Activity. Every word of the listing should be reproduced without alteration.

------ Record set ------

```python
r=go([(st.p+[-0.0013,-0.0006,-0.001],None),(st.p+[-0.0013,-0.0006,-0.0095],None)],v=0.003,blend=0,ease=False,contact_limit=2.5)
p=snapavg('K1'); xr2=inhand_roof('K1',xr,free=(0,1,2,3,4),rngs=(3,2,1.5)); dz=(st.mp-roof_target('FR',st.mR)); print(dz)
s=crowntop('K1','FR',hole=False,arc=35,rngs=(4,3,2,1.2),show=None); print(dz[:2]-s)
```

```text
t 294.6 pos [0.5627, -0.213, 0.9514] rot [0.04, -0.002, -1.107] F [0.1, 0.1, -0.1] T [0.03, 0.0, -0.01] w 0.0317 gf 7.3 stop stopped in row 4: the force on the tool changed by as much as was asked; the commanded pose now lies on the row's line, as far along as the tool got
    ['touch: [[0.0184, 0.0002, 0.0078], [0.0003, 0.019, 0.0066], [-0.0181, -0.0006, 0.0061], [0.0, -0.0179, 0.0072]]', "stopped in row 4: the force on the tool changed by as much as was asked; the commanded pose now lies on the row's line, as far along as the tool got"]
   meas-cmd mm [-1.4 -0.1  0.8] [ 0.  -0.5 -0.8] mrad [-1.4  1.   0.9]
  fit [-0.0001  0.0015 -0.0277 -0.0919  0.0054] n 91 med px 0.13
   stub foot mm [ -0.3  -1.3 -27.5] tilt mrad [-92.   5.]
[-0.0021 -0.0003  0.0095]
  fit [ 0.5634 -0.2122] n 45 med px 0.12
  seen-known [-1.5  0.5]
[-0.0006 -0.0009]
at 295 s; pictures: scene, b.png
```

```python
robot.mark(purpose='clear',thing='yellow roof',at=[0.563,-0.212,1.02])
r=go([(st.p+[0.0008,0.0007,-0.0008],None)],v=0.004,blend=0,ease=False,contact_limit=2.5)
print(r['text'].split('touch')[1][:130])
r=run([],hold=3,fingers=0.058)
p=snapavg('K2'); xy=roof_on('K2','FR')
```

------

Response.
```python
r=go([(st.p+[-0.0013,-0.0006,-0.001],None),(st.p+[-0.0013,-0.0006,-0.0095],None)],v=0.003,blend=0,ease=False,contact_limit=2.5)
p=snapavg('K1'); xr2=inhand_roof('K1',xr,free=(0,1,2,3,4),rngs=(3,2,1.5)); dz=(st.mp-roof_target('FR',st.mR)); print(dz)
s=crowntop('K1','FR',hole=False,arc=35,rngs=(4,3,2,1.2),show=None); print(dz[:2]-s)
```

```text
t 294.6 pos [0.5627, -0.213, 0.9514] rot [0.04, -0.002, -1.107] F [0.1, 0.1, -0.1] T [0.03, 0.0, -0.01] w 0.0317 gf 7.3 stop stopped in row 4: the force on the tool changed by as much as was asked; the commanded pose now lies on the row's line, as far along as the tool got
    ['touch: [[0.0184, 0.0002, 0.0078], [0.0003, 0.019, 0.0066], [-0.0181, -0.0006, 0.0061], [0.0, -0.0179, 0.0072]]', "stopped in row 4: the force on the tool changed by as much as was asked; the commanded pose now lies on the row's line, as far along as the tool got"]
   meas-cmd mm [-1.4 -0.1  0.8] [ 0.  -0.5 -0.8] mrad [-1.4  1.   0.9]
  fit [-0.0001  0.0015 -0.0277 -0.0919  0.0054] n 91 med px 0.13
   stub foot mm [ -0.3  -1.3 -27.5] tilt mrad [-92.   5.]
[-0.0021 -0.0003  0.0095]
  fit [ 0.5634 -0.2122] n 45 med px 0.12
  seen-known [-1.5  0.5]
[-0.0006 -0.0009]
at 295 s; pictures: scene, b.png
```

```python
robot.mark(purpose='clear',thing='yellow roof',at=[0.563,-0.212,1.02])
r=go([(st.p+[0.0008,0.0007,-0.0008],None)],v=0.004,blend=0,ease=False,contact_limit=2.5)
print(r['text'].split('touch')[1][:130])
r=run([],hold=3,fingers=0.058)
p=snapavg('K2'); xy=roof_on('K2','FR')
```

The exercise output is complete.